Canadian television news channel

CP24 is a Canadian English-language specialty news channel owned by Bell Media, a subsidiary of BCE Inc. and operated alongside the Bell-owned CTV Television Network's owned-and-operated television stations CFTO-DT (CTV Toronto) and CKVR-DT (CTV 2 Barrie). The channel broadcasts from 9 Channel Nine Court in the Toronto borough of Scarborough.

It was first originally launched on March 30, 1998, under the name CablePulse24 by its owners CHUM Limited and Sun Media. The channel was named as an extension of CITY-TV (Citytv Toronto)'s newscasts, which were then known as CityPulse. CHUM acquired Sun Media's interest in 2004 after acquiring the assets of Craig Media. In 2006, Bell Globemedia acquired CP24 and its parent CHUM Limited, but regulatory limits in media ownership forced CHUM to sell off the Citytv stations to avoid conflicts with CTV stations in the same markets. CTVglobemedia retained the ownership of CP24 and the small market A-Channel stations, but subsequently sold the Citytv stations including CITY-TV, to Rogers Media in mid-2007, which held a 20% stake until 2008.

The channel focuses on local news from the Greater Toronto Area and Southern Ontario, while also covering national and international news. It is distributed through cable in Southern Ontario and direct broadcast satellite nationally.

As of 2023, CP24 streams free worldwide on its website with no subscription required.

==History==

Old version of the CP24 logo, used from 1998 to 2003

===Under CHUM===
The channel was licensed by the Canadian Radio-television and Telecommunications Commission (CRTC) in 1996 as Pulse 24, described as "a 24-hour-a-day specialty television service devoted to news and information, with a focus on southern Ontario local and regional news and information", and launched on March 30, 1998, as CablePulse 24, under the ownership of CHUM Limited, the parent company of CITY-TV and minority partner Sun Media, owner of the Toronto Sun daily newspaper with most programming broadcast out of 299 Queen Street West.
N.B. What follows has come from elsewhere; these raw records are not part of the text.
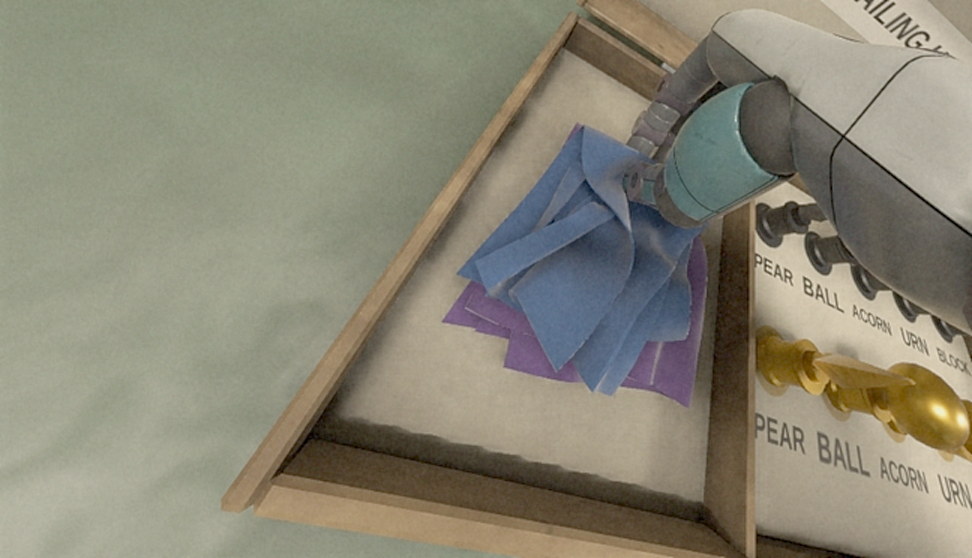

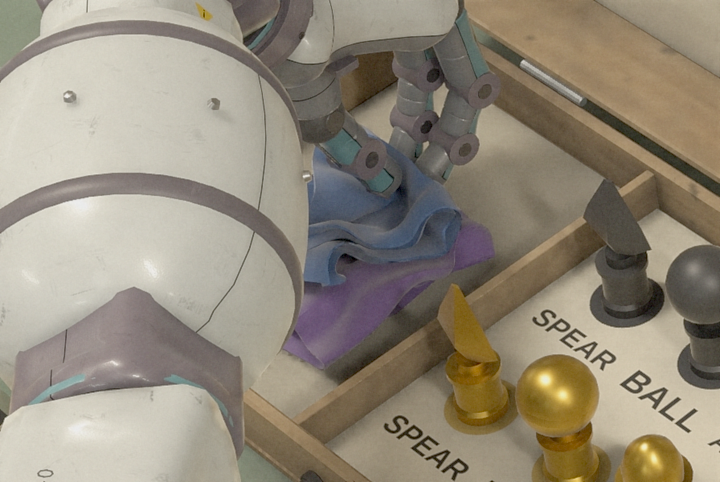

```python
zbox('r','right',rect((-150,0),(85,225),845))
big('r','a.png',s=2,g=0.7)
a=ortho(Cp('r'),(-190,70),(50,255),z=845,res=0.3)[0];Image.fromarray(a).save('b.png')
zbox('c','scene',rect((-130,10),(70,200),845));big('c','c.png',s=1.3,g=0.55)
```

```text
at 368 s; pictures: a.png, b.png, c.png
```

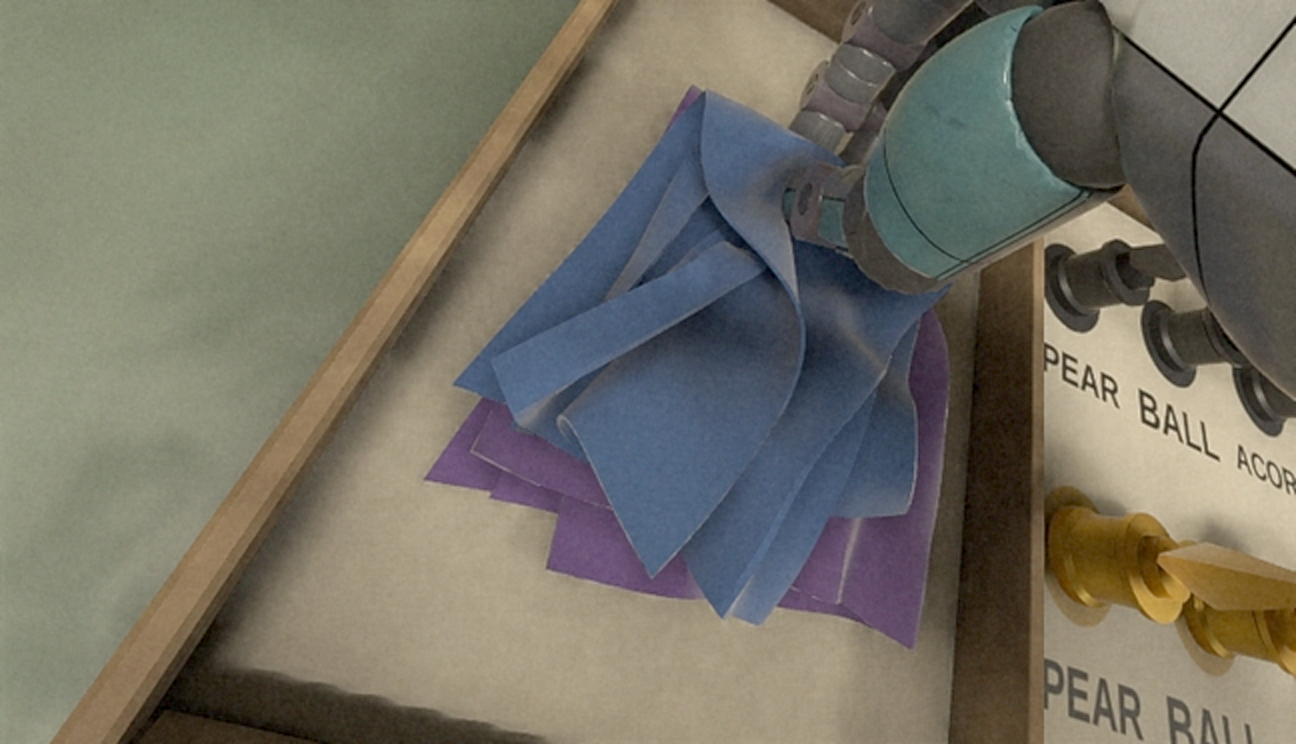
For the first 10 years after its inception, CP24's programming was anchored and featured reports from Citytv personalities, live CityPulse news broadcasts were immediately repeated on CP24 after their initial broadcast on CITY-TV (except for breaking news coverage), and special coverage was simulcast between the channel and the television station. Select programming from other CHUM stations would also be featured on the channel, including The NewMusic and Fashion Television; another program, 24Ontario, featured news stories from CHUM's NewNet stations elsewhere in the province.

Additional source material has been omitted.